I shrugged, not answering him.
“All my phone calls got me some other information too.”
I waited.
“You got wrapped up in black marketeering right after the war, didn't you?”
“Asking or extrapolating again?”
“That was something you could handle. You still had all that war craziness inside you. You liked the action as long as it spiced up the day and Europe was just the place to find it. You were big and tough and could handle trouble with even bigger trouble and enjoy every minute of it. Killing was nothing new to you and by that time it was simply a natural function of things.”
“That's what you think?” I asked him.
“That's what I'm going to find out in a minute,” Al told me.
“I hope you enjoy the answers.”
His eyes had that quizzical expression in them again, deep and heavy, partially closed. “Were you in the black market?”
“Yes.”
“That whole operation was tied in with narcotic traffic, wasn't it?”
I nodded.
“You ever kill anybody since the war?
“Quite a few,” I said.
When he finished studying my face he said, “I'm sorry I asked.”

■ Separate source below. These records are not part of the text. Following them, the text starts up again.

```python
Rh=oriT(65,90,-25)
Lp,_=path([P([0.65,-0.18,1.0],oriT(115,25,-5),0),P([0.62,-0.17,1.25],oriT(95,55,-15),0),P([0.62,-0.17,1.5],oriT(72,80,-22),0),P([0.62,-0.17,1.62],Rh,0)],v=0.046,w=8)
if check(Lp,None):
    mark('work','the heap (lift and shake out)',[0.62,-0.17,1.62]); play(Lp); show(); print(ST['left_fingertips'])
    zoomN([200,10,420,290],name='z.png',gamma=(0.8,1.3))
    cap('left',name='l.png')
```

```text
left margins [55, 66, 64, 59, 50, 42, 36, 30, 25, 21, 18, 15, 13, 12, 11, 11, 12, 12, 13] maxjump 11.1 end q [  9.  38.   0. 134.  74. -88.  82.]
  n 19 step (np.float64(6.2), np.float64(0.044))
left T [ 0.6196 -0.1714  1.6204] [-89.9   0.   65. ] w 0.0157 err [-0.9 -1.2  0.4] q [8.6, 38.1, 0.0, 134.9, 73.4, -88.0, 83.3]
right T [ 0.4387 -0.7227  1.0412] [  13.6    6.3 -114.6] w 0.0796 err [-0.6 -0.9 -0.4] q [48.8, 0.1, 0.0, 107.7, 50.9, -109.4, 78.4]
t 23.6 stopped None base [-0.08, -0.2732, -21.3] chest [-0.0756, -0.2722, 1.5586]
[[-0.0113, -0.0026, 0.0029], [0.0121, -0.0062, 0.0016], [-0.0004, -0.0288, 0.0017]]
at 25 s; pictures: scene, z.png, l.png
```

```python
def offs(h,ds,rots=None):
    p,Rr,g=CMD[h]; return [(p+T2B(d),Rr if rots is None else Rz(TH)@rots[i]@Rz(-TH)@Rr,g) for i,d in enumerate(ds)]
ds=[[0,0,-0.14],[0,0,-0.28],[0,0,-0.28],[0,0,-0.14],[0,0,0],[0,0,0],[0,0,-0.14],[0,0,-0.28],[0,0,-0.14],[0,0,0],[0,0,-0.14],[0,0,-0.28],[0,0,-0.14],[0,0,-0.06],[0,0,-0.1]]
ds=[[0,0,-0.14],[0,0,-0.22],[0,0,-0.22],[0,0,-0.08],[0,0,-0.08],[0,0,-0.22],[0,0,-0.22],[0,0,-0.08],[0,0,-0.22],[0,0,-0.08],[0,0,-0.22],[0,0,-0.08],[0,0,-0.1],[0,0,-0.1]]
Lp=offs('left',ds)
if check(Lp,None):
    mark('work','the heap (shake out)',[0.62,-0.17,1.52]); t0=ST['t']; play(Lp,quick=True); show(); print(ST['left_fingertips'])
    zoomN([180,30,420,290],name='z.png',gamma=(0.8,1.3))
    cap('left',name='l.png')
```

I got up and put on my coat and hat, picked the last butt out of the pack and lit it.
“What are you planning to do, Dog?”
“Take a little trip to my old hometown. Just simple business like the way I hoped everything would be.”
“Watch it. You're leaving pretty deep tracks.”
I walked to the door and opened it. Al was sitting there watching me and tossed me a sad salute. I said, “There's a question you didn't ask, buddy. You would have liked that answer.”
XV
I changed rental cars twice before I reached Linton, threading my way over a prearranged route I had picked out on the map, driving at night so it would be easier to spot a tail and easier to lose if I had one. Before the first switch I thought somebody had picked me up, but I got off the main road and the other car went by, its headlights out of focus and didn't show again.
Now the early glow of dawn was winking off the buildings up ahead and I pulled into a diner just outside of town, found a booth in the back and ordered breakfast. Traffic hadn't gotten started yet and outside of a lone trucker at the counter I had the place to myself.